Aber es gilt als äußerst unwahrscheinlich, dass sie den Fall übernimmt. Der Behörde liegen Schreiben der zuständigen schleswig-holsteinischen Ermittlungsbehörden vor. Danach gibt es keinerlei neue Erkenntnisse, die eine Neuaufnahme des Verfahrens rechtfertigen würden. Diese Ansicht vertritt gegenüber Karlsruhe auch Wille, der in diesem Herbst ein Buch mit dem Titel "Der Mord an Uwe Barschel - das Verfahren" publizieren wollte und in mehreren Interviews die Mordthese vehement vertrat.

Das Buch wird - vorläufig zumindest - nicht erscheinen. Der Kieler Generalstaatsanwalt Erhard Rex hat Wille die Veröffentlichung eines Buches untersagt, weil ein Staatsanwalt seine "dienstliche Leistung nicht privat vermarkten" dürfe. Wille hatte in seiner Sache vergeblich die Gerichte bemüht.

Auch das Bundesverfassungsgericht lehnte einen Antrag Willes auf einstweilige Anordnung, das Buch dennoch erscheinen zu lassen, ab. Rex hatte Wille früh angeboten, der Lübecker Chefermittler solle seine Erkenntnisse "ohne Vorzensur" in der kostenlosen "Schriftenreihe des Generalstaatsanwalts" veröffentlichen. Das hatte Wille abgelehnt.

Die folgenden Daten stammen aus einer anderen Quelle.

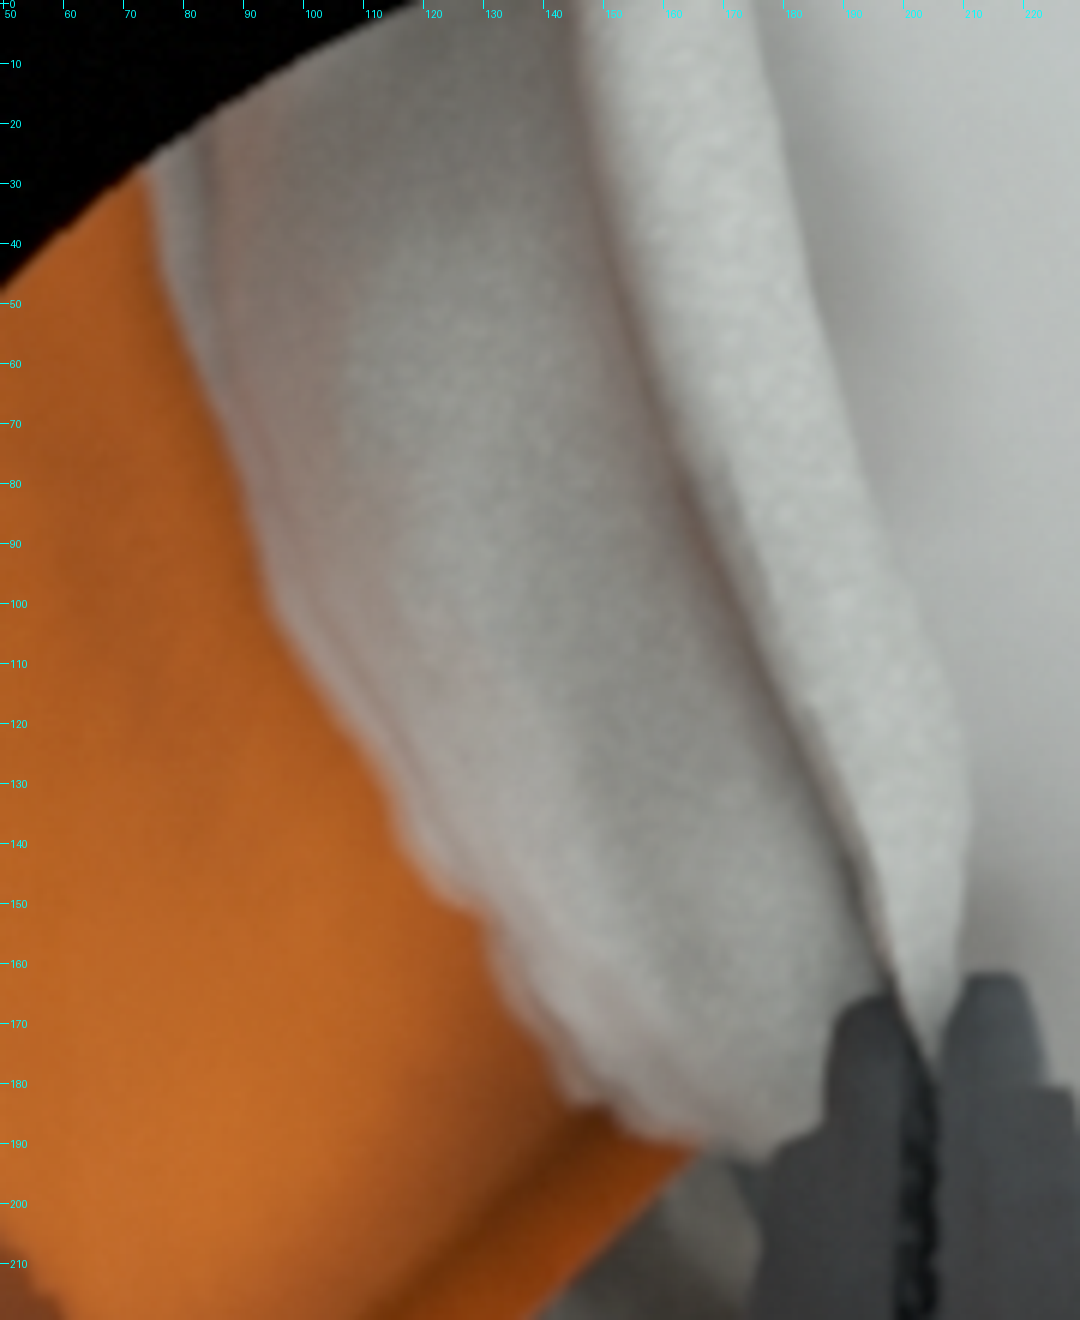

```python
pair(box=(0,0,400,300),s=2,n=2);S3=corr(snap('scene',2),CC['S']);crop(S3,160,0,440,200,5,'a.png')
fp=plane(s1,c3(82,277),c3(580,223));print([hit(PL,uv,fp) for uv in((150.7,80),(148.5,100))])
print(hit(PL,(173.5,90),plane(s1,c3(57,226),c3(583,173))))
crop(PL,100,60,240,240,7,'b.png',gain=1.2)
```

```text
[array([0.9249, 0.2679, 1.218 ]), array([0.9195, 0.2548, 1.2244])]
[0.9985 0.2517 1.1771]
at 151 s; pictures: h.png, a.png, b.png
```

Dennoch soll, vermutlich im kommenden Monat, in der Gratisreihe der Justiz ein Barschel-Band erscheinen. Rex, der seit Jahren mit den Akten vertraut ist, wird selbst eine rund 50 Seiten dicke Dokumentation ("Mord oder Selbstmord?") vorlegen. Der Generalstaatsanwalt, der zwar das Ende Barschels "rätselhaft" findet, neigt nach dem Studium der Unterlagen eher der Selbstmordthese zu.

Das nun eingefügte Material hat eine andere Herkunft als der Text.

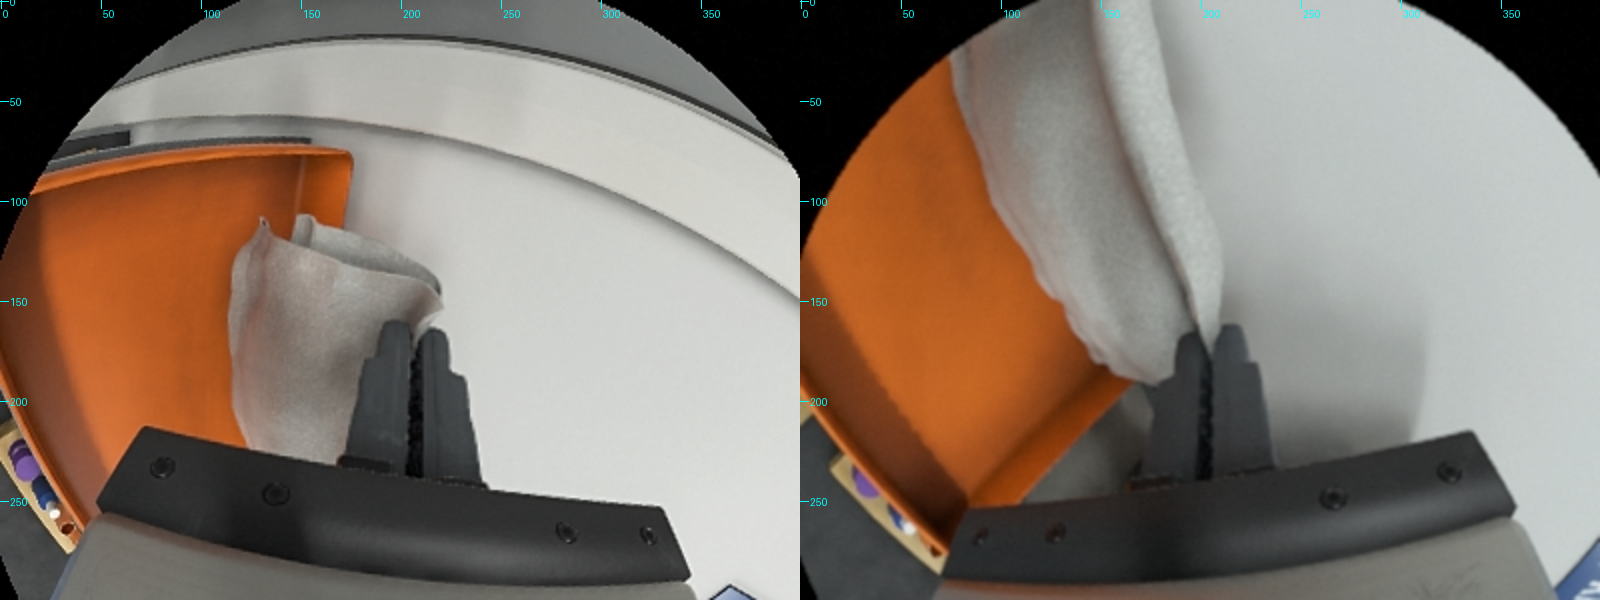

Mordtheoretiker Wille wird voraussichtlich für diese Dokumentation den rund 260 Seiten dicken Abschlussbericht seiner Behörde aus dem Jahr 1998 mit Schwärzungen und erklärenden Zusatzbemerkungen zur Verfügung stellen. Sein Buchmanuskript will er dennoch veröffentlichen. Er plant eine Verfassungsbeschwerde.